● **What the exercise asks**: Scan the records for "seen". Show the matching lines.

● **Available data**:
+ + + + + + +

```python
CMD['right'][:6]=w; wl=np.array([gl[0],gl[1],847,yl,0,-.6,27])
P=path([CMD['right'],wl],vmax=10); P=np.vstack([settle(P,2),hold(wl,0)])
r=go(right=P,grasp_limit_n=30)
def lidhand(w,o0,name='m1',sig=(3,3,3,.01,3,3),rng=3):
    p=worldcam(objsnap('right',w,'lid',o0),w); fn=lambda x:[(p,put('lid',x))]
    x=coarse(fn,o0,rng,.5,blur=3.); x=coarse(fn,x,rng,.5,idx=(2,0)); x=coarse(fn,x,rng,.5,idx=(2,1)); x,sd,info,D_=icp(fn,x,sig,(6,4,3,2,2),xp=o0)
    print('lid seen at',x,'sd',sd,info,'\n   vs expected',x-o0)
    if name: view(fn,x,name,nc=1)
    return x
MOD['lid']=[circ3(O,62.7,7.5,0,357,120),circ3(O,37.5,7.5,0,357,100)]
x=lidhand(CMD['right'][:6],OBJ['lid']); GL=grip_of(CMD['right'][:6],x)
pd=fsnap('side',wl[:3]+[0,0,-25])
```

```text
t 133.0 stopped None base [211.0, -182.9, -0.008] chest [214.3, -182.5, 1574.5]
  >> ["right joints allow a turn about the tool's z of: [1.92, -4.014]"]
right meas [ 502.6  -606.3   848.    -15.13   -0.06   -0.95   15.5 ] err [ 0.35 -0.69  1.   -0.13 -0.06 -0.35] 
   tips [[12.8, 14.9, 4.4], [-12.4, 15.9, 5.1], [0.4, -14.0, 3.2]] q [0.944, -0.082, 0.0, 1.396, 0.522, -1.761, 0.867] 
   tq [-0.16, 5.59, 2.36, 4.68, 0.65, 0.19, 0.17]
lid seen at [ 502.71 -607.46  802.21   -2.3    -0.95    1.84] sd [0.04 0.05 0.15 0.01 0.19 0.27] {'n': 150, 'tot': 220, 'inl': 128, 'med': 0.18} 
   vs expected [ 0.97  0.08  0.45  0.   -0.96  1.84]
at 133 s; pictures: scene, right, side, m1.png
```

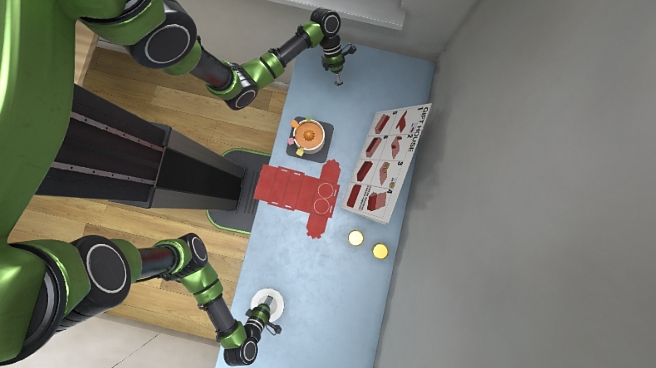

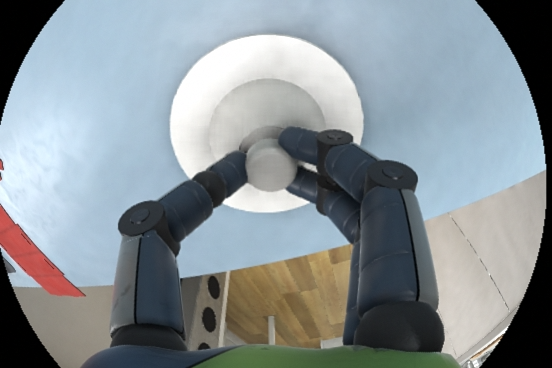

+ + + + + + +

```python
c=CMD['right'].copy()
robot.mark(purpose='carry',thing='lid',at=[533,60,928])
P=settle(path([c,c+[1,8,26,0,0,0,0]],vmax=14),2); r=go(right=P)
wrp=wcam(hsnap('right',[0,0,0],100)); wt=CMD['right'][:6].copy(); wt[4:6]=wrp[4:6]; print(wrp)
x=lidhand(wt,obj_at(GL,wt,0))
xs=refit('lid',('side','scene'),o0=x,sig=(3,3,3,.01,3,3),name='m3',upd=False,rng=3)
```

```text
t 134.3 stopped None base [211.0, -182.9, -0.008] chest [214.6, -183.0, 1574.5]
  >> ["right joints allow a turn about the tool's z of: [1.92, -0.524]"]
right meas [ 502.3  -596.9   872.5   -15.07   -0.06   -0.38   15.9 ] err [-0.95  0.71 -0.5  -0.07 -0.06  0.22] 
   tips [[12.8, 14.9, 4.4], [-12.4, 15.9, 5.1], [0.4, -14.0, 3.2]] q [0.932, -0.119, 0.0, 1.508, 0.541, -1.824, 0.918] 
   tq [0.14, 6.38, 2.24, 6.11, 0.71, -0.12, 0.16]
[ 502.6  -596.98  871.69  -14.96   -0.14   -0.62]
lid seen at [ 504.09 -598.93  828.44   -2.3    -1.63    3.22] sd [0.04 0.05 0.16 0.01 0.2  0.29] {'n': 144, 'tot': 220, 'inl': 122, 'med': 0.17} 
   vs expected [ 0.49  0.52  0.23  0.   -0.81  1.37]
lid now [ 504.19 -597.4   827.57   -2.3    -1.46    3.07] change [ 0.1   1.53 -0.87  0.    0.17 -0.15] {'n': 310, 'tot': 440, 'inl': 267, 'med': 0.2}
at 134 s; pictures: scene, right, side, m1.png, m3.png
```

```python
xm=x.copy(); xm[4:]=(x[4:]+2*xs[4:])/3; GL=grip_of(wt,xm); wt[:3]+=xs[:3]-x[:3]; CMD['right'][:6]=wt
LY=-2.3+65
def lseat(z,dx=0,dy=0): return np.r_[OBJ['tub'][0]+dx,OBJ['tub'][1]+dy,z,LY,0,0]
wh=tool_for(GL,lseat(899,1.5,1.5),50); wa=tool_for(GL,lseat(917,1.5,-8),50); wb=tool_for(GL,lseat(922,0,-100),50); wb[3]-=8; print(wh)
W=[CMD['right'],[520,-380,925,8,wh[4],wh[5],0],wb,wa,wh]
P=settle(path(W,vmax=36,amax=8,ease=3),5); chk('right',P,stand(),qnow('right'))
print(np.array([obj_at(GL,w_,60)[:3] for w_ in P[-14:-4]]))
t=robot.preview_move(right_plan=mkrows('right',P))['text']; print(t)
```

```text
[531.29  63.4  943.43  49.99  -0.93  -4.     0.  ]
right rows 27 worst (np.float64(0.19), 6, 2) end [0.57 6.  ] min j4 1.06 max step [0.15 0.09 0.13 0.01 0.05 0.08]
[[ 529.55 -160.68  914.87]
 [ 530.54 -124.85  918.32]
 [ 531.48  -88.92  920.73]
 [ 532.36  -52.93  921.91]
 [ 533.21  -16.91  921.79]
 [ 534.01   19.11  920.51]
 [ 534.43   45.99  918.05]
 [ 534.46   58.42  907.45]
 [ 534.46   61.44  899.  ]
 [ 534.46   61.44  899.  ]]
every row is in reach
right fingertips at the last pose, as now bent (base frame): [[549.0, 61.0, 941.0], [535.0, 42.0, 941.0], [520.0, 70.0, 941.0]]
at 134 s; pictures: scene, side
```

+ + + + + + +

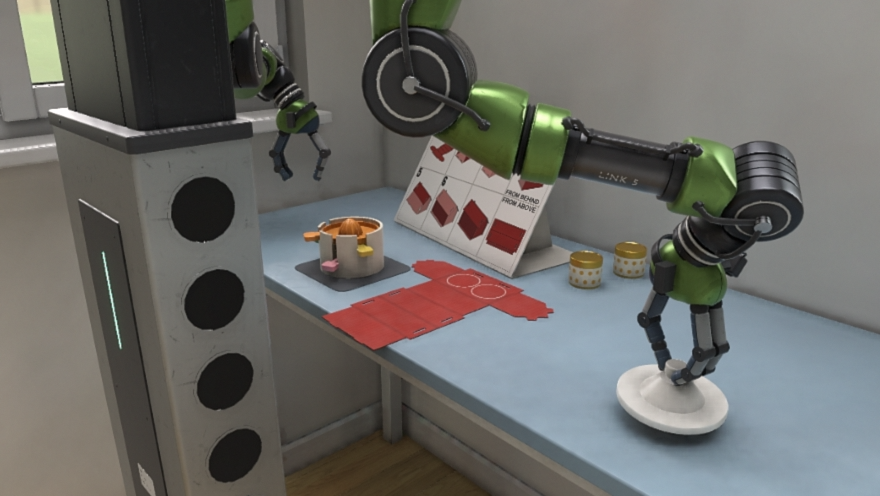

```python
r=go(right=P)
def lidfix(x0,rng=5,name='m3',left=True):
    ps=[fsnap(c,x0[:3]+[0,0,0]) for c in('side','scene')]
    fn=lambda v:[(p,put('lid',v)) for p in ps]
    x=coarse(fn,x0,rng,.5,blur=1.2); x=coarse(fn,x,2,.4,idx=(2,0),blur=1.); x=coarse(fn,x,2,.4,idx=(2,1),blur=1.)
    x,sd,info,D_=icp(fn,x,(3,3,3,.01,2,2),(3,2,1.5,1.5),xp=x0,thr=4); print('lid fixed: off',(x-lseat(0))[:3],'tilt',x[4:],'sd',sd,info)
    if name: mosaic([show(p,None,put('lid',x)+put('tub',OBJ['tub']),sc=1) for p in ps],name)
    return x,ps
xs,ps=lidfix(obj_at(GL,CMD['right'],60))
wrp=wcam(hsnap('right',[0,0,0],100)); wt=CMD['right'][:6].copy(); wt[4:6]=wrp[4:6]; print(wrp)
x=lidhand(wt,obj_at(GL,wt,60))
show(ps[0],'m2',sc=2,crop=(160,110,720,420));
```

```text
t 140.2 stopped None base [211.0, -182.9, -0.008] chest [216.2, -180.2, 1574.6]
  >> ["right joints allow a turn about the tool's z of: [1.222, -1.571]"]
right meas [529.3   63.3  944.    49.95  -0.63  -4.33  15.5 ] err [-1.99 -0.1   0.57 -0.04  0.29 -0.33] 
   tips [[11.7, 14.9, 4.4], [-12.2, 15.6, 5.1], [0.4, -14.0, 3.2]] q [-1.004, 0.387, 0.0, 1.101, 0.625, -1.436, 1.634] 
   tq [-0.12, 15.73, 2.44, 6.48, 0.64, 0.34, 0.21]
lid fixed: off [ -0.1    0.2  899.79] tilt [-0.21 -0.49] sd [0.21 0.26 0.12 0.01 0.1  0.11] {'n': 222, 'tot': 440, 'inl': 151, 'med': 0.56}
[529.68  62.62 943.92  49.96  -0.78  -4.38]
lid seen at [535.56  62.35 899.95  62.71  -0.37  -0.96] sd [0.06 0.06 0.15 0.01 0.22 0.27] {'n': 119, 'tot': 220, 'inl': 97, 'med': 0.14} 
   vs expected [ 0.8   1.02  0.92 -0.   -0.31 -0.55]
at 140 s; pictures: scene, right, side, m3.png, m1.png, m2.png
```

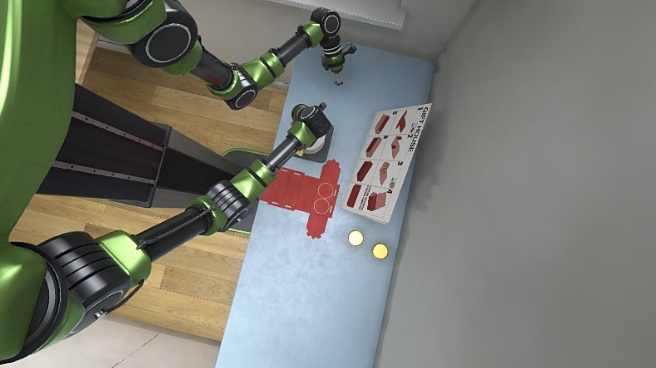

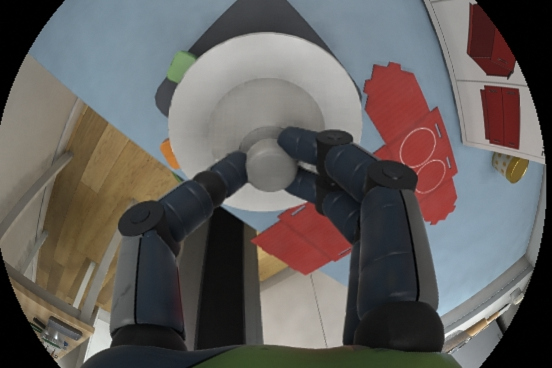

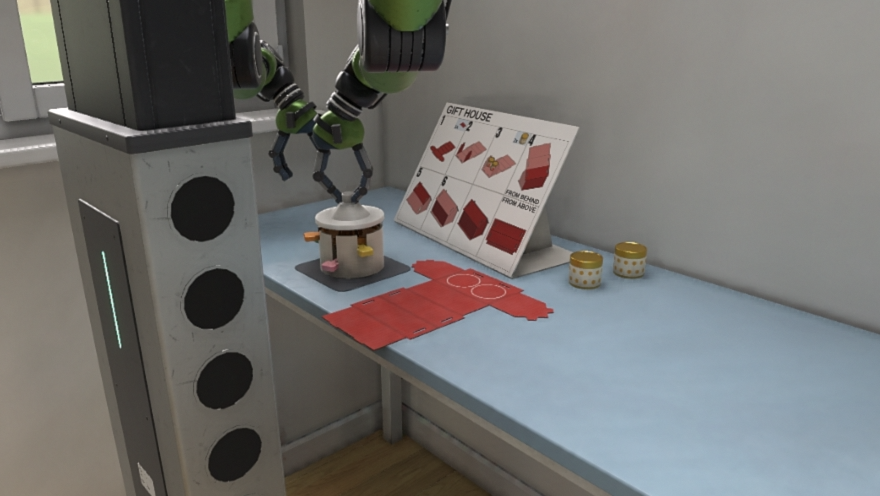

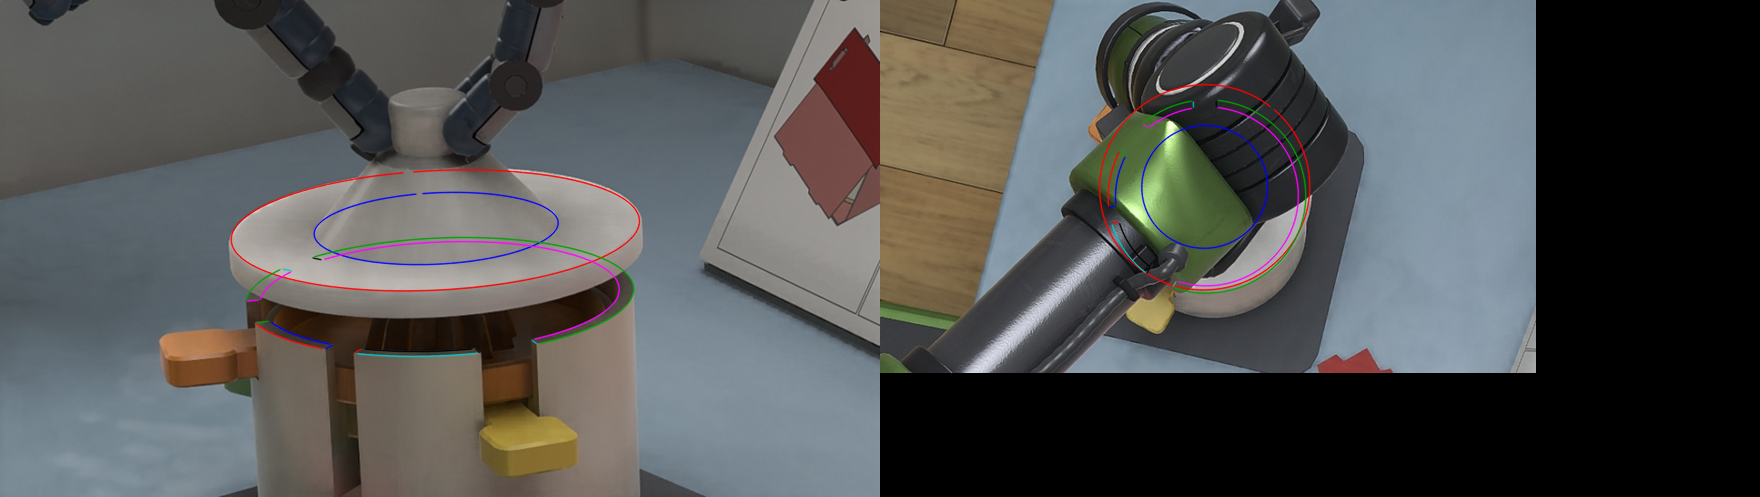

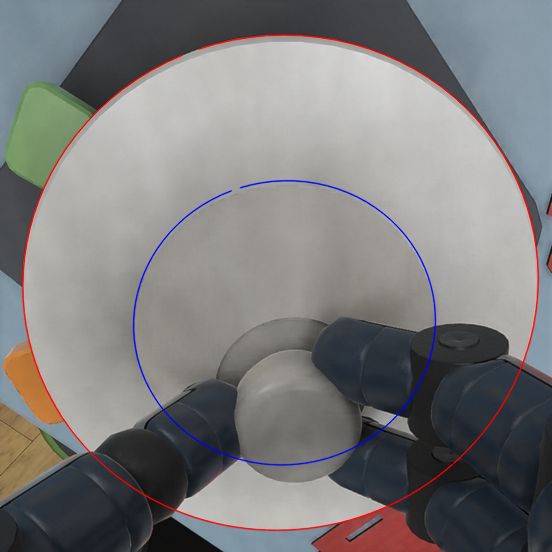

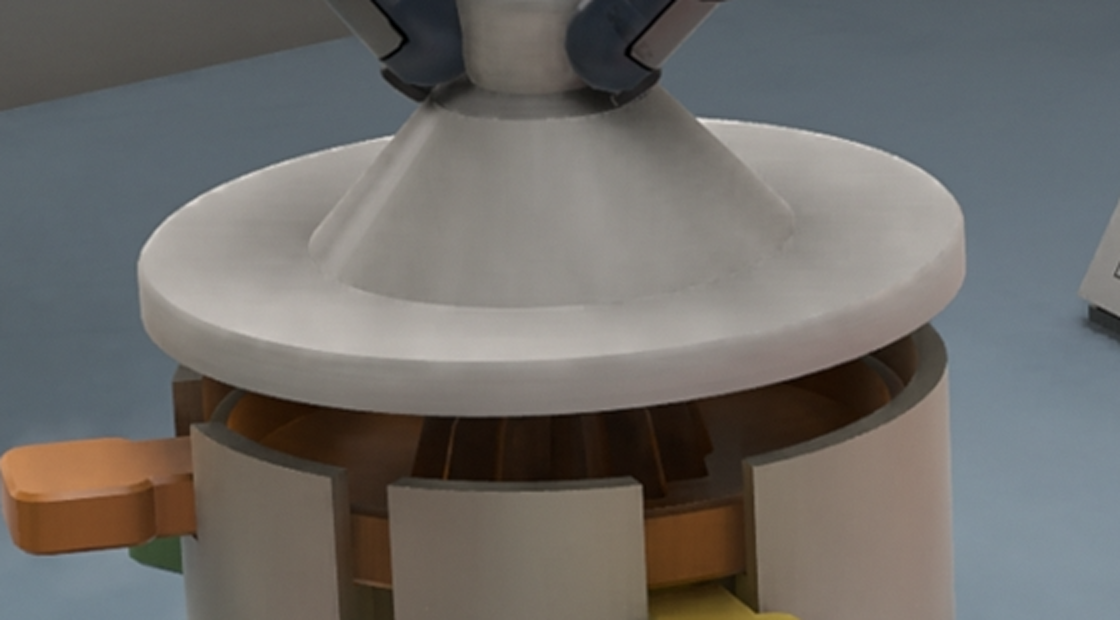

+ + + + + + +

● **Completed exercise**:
    print('lid seen at',x,'sd',sd,info,'\n   vs expected',x-o0)
lid seen at [ 502.71 -607.46  802.21   -2.3    -0.95    1.84] sd [0.04 0.05 0.15 0.01 0.19 0.27] {'n': 150, 'tot': 220, 'inl': 128, 'med': 0.18} 
lid seen at [ 504.09 -598.93  828.44   -2.3    -1.63    3.22] sd [0.04 0.05 0.16 0.01 0.2  0.29] {'n': 144, 'tot': 220, 'inl': 122, 'med': 0.17} 
lid seen at [535.56  62.35 899.95  62.71  -0.37  -0.96] sd [0.06 0.06 0.15 0.01 0.22 0.27] {'n': 119, 'tot': 220, 'inl': 97, 'med': 0.14} 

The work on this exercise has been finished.